There were three elements and a light. I disconnected each in turn, switching the power on between disconnections until it stopped tripping my fuses.

That's ok as long as the one you disconnected wasn't GREEN/YELLOW in which case... have you made provisions for your family in the event of your death.. or theirs?

I have three heating elements, one at the top, middle and bottom of the oven. There is also a light. Each heating element and the light have a live, neutral and earth connection. One of the four is shorting, causing the RCD to trip. I disconnect all connections from each one in turn. Finally I find that the middle element is causing the problem.

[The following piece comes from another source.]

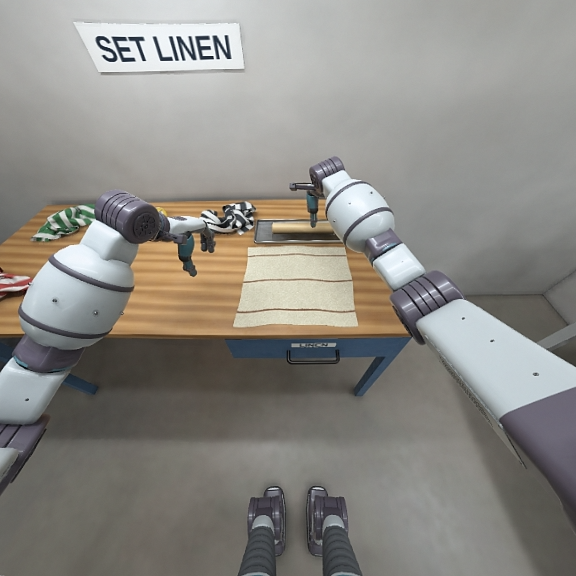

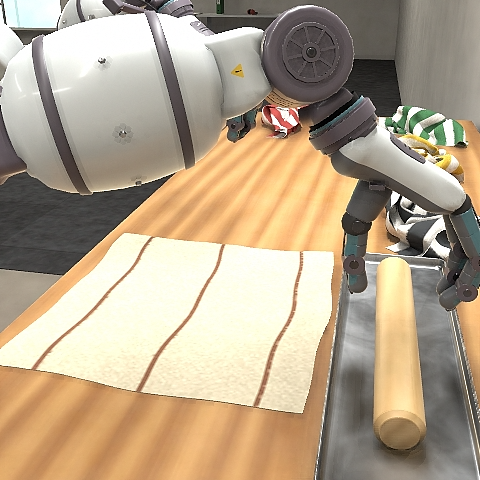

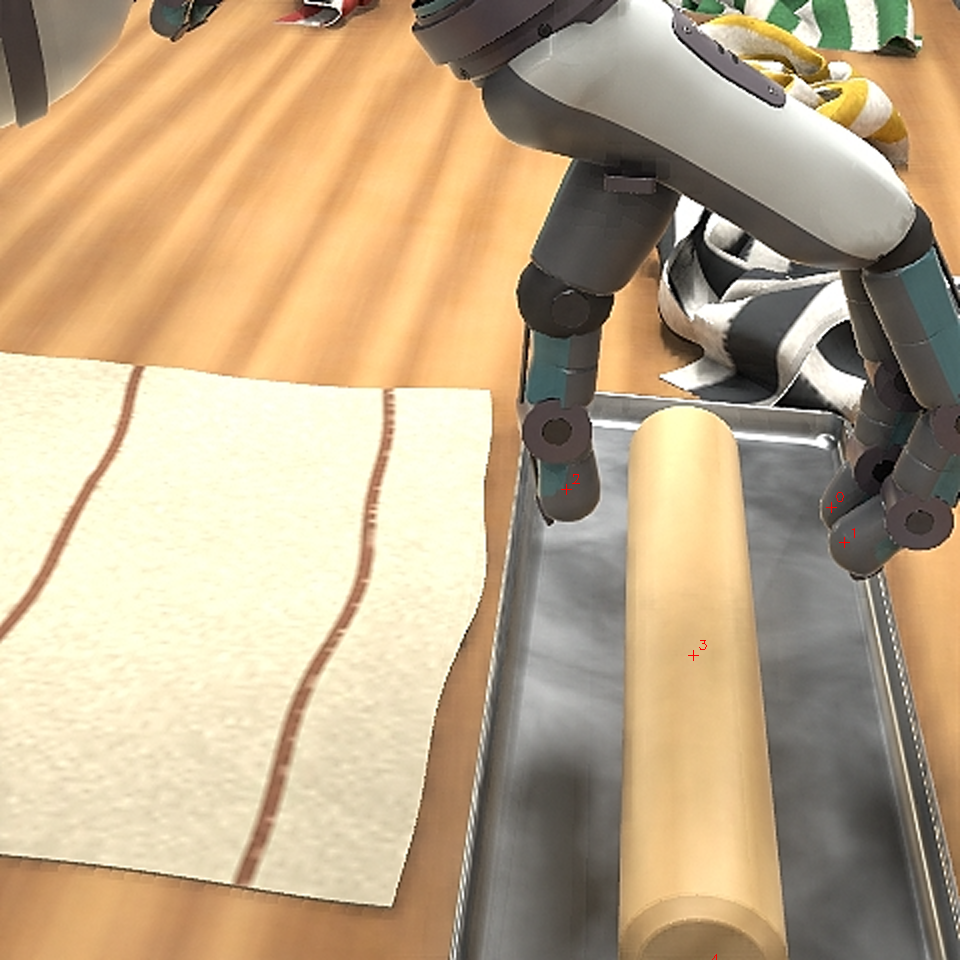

With all other connections in place, ie live, neutral and earth connections made to the light, top and bottom heating elements - and the middle element disconnected completely including earth connection, I turn on the power and heat the heating elements. The heat drives the moisture away. I turn off the power, allow the oven to cool and reconnect the middle heating element. Finally, I test the oven function on all heating elements. The oven is no longer shorting. I replace the back panel and can use the oven.

So honestly, what am I missing?
 
I think from what you said (although you did not tell me if my guess was right) that it is not Shorting, but has an earth leakage. This is common on oven elements as they age, leading to nuisance tripping, and for this reason cooker circuits are not usually put on the RCD. Therefore, it is better to have cooker switches without a socket on them, since sockets should be RCD protected.

If you really are getting a short-circuit, this indicates a severe fault, perhaps the element is damaged.
 
JohnD - Yes it was an earth leakage rather than a short. Seems short is a common misuse for all electrical malfunctions. My mistake.